I am pro-choice. About everything. I tell my educational consulting clients that “More choices is better than fewer choices.” I like to have choices myself (even though research points to “decision fatigue” and insists people are actually happier when choice is taken out of their hands.) I let my kids choose their clothing, their activities, their hairstyles to the point where I have teenagers begging, “Just tell me what to do already!” I even let my middle child choose to drop out of high school. (Yeah, that was fun.)
So when I write posts here or at any of my other regular outlets, I give readers lots of choices. By including lots of links.
I link for a variety of reasons. Because I want to authenticate my statements. (When my high school drop-out son was applying to college, he explained that he’d be taking the AP exams — despite an oft-stated, and written, aversion to The College Board which administers them — because, as he reasoned, “I could just send in my home-schooling grades. But I gave myself those. Why should a college believe me when I claim I know the material? I wouldn’t believe me.”)
I link because I assume readers always want to go deeper and learn more about a subject. I always want to go deeper and learn more about a subject. My family is used to, when we watch a movie, me researching it afterwards and sharing many fun facts about its production, backstory, and subtext with them. They love hearing my many fun facts about its production, backstory and subtext! (And whenever I share my findings with others, they love telling me that such obsessive researching is a symptom of autism. I’ll research that later!)

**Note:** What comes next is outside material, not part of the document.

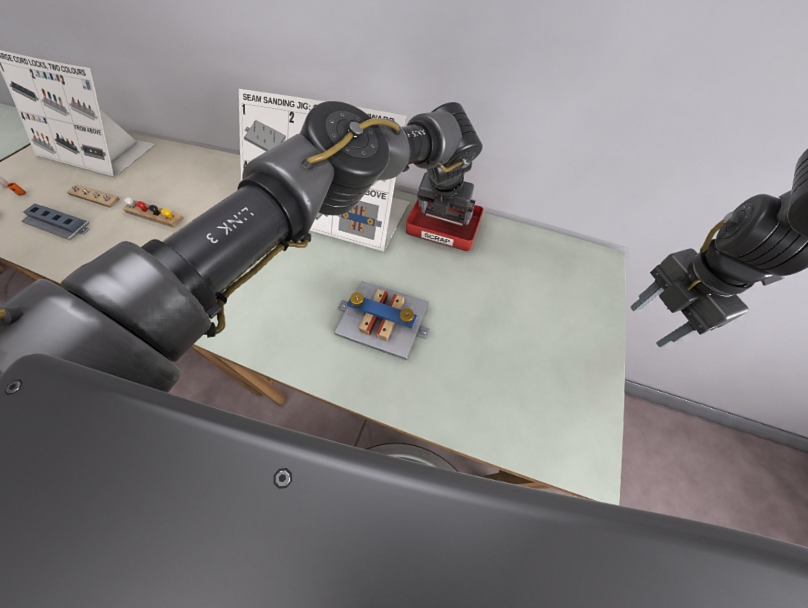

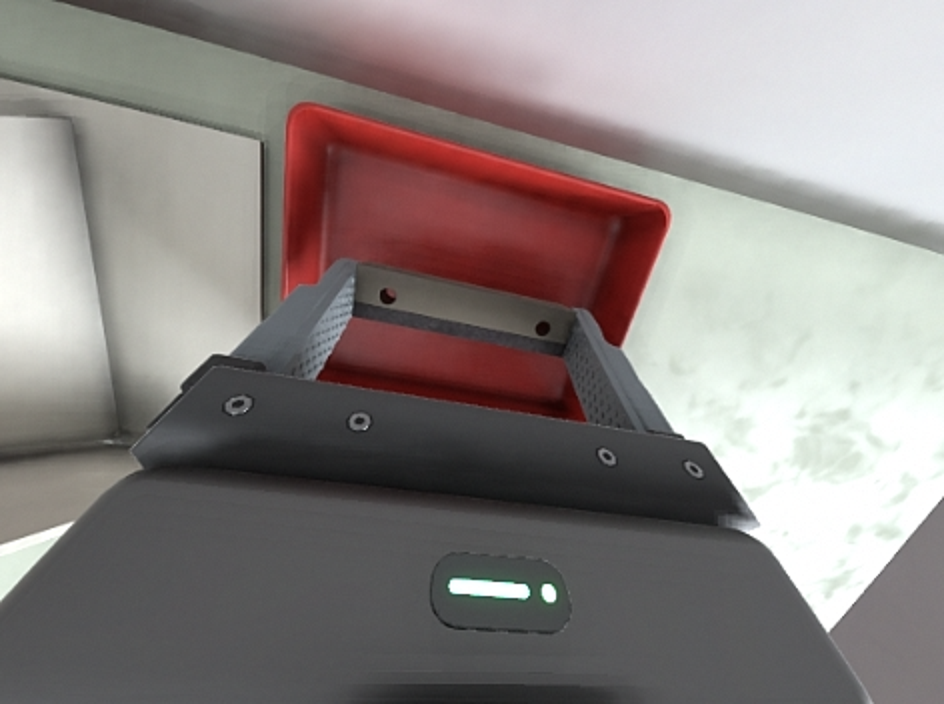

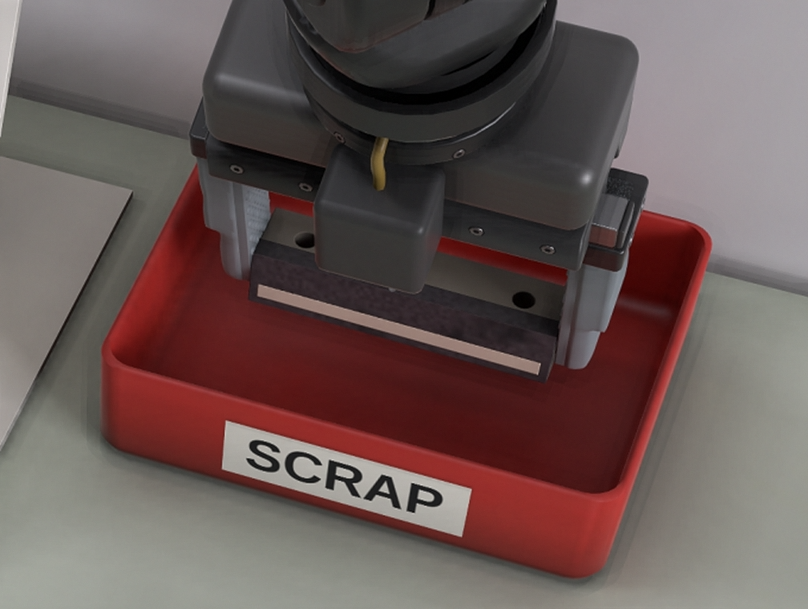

I link because I want to give proper source credit, and I link because it’s good for a page’s ranking in Search.
But here is something I’ve learned: Other people are not me. Shocking, I know.
As part of my educational consulting practice, I send out a weekly email detailing all the latest scandals in NYC education. (Fear not, there is never a week when I don’t have a new scandal to report. Sometimes, I even send out a mid-week update, because there are so many scandals popping up simultaneously.)
And here is something strange I’ve discovered: The more links in the email, the fewer clicks total. An email with one or two links gets more overall clicks than an email with four or five. And, even in an email with only two links, the first one gets clicked disproportionately more frequently.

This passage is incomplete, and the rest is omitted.